Zeta Global offers a solution often preferred by marketing and advertising agencies alongside multi-brand businesses. Reasons for this include the ability for agencies to set up a CDP instance for clients in addition to their own, streamlining campaign creation and management. Its unique calendaring and workflow capabilities that pave the way for greater media management are also attractive to this customer segment. However, Gartner warns its broader product strategy is “unclear” and that its presence is very much pegged to North America.

Redpoint Global

Redpoint Global’d rg3 offering combines a CDP with journey orchestration and real-time interactions in one platform. By combining these capabilities, the vendor has crafted various vertical toolkits, including templates, processes, and reports designed for the specific sector.
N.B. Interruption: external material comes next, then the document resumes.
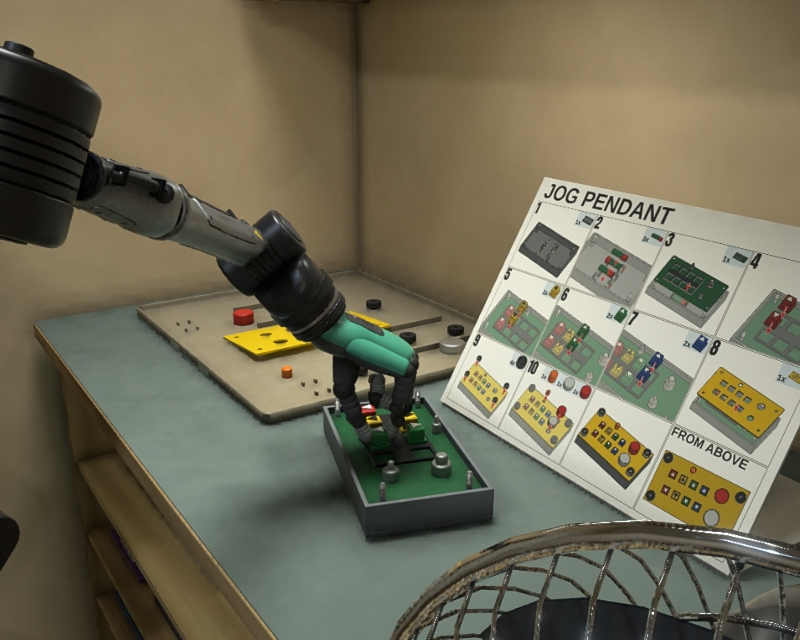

Gartner highlights these toolkits as a strength, alongside the provider’s speed to value, data ingestion, and data unification capabilities. Yet, the analyst cautions that the solution may exert high demands on internal resources, and several features are inconsistent around the globe.

Zeotap

Zeotap puts forward a CDP that businesses can enhance with add-on modules, which range from data ingestion and unification to journey orchestration. Companies can utilize the former via an “intuitive” UI, which allows non-technical users to import, transform, and action data. Gartner recognizes this as a core strength of the platform – in addition to its flexible customer profile unification and European focus. However, the analyst warns of cost increases and a narrow go-to-market strategy, which centers on its integrations with Snowflake and the Google Cloud Platform.

mParticle

mParticle often catches the eye of technical users, with developers enjoying its quality assurance and data monitoring features, amplifying the value of IT support. Alerts for data formatting and implementation errors are an excellent example. Its journey analytics component also has significant potential, following mParticle’s 2022 acquisition of Cortex, as do its predictive capabilities. However, Gartner suggests its new consumption-based pricing model may make it difficult for buyers to monitor costs. Non-technical users may also worry that many features require developer expertise.

Leadspace

Leadspace provides 80 out-of-the-box target personas to support B2B sales-driven use cases. It also offers capabilities that allow teams to define and target buyers to bolster their revenue pipeline – which helps the vendor attract sales-focused buyers. Gartner highlights this as a strength alongside its opportunity-based segments and account-to-lead verification. Yet, the analyst isolates its services-dependent model and customer onboarding programs, which end-users have indicated their dissatisfaction with.

Blueshift

According to Gartner, Blueshift delivers “strong” features for retail and media marketers. The analyst cites its Recommendation Studio, which personalizes recommendations based on a product catalog, as an example. Other plus points for the Blueshift platform include its marketing channel focus and ease of use, with the vendor pumping funds into simplifying the user experience and offering a self-guided demo experience. Unfortunately, Gartner labels its product strategy as “unclear” and calls the depth of its product roadmap into question.

SAP

SAP is a recent market entrant and puts forward a CDP that integrates tightly with its ERP applications to drive “incremental value.” The solution also connects with Gigya, the customer identity and access management (CIAM) that SAP acquired in 2017. A robust partner network supports the platform, and Gartner recognizes that the vendor has one of the deepest certification programs in the industry. Nonetheless, SAP “remains behind” other vendors in its innovation, as per the report, due to its limited time in the space.

Dun & Bradstreet

Dun & Bradstreet wins a lot of business in the B2B space, largely thanks to features like its account-level aggregation, which totals more than 500 million unique account records. Its account scoring and activation features also work well for the B2B market, and Gartner notes it has the shortest implementation time of all vendors included in the research. Yet, the analyst acknowledges Dun & Bradstreet’s low market momentum and visibility, alongside its dependency on add-ons for marketing activation.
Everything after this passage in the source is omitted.